A latest report released by financial technology company OnDeck shows that Microsoft still ranks second in the world in brand value rankings, second only to Apple. The report estimates that the value of the Microsoft brand itself reaches US$424.8 billion, higher than Google's US$365 billion and Amazon's US$338.1 billion, while Apple ranks first with a brand value of US$522.7 billion.

The ranking comes as Microsoft just confirmed the largest round of layoffs in the history of its Xbox business. The company laid off 3,200 employees and divested several game studios in the restructuring. Xbox chief Asha Sharma cited financial conditions as one of the main reasons for the layoffs, saying Microsoft's gaming unit's profit margins clearly lag those of competitors.

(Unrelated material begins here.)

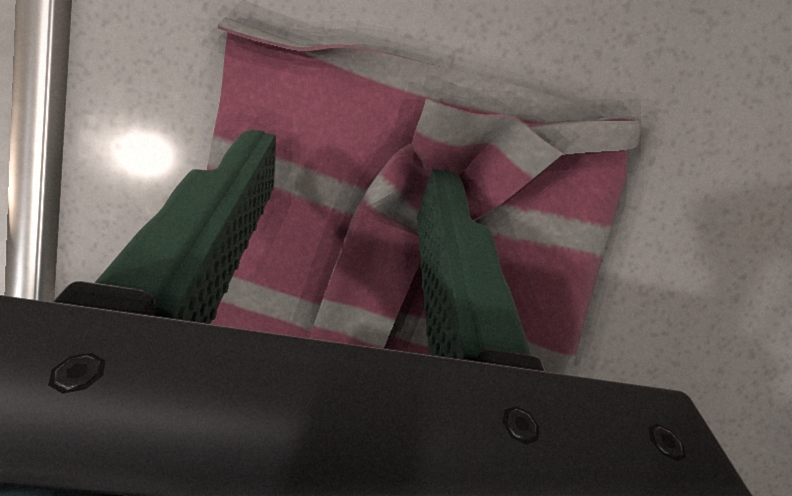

In terms of brand value, the strength of Microsoft's overall business is still highly recognized by the capital market and research institutions. OnDeck pointed out in the report that the so-called brand value is different from market capitalization or the overall valuation of the company. It refers to how much a company would theoretically have to pay to "buy back" the brand if it does not own its own brand. Taking Microsoft as an example, if it is assumed that Microsoft is privatized and transferred to a new owner one day, then Microsoft would need to pay approximately US$424.8 billion to regain the right to use the "Microsoft" brand.

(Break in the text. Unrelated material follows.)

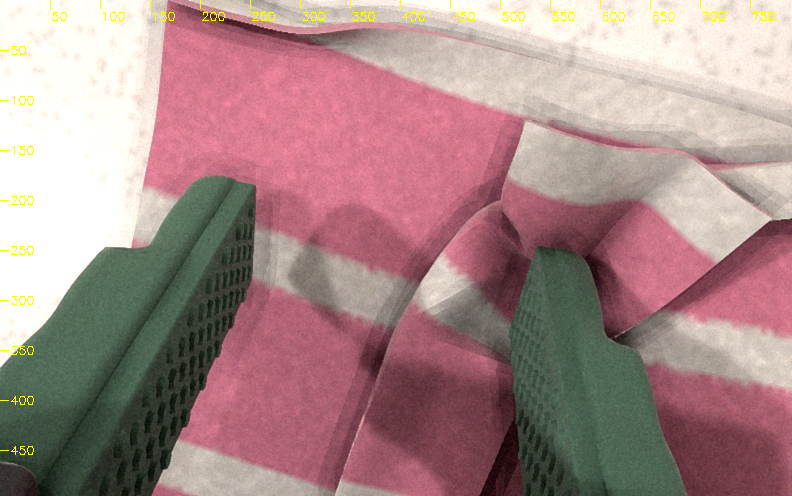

OnDeck's brand value assessment is based on a number of indicators, including a company's financial performance, future earnings potential, industry competitiveness and consumers' emotional attachment to the brand. The report believes that even without relying on the data in the report itself, it can be reasonably inferred that Microsoft scores well in the above indicators based only on the public's awareness of Microsoft's products and services and the company's layout in fields such as cloud computing, enterprise software, office suites, and AI.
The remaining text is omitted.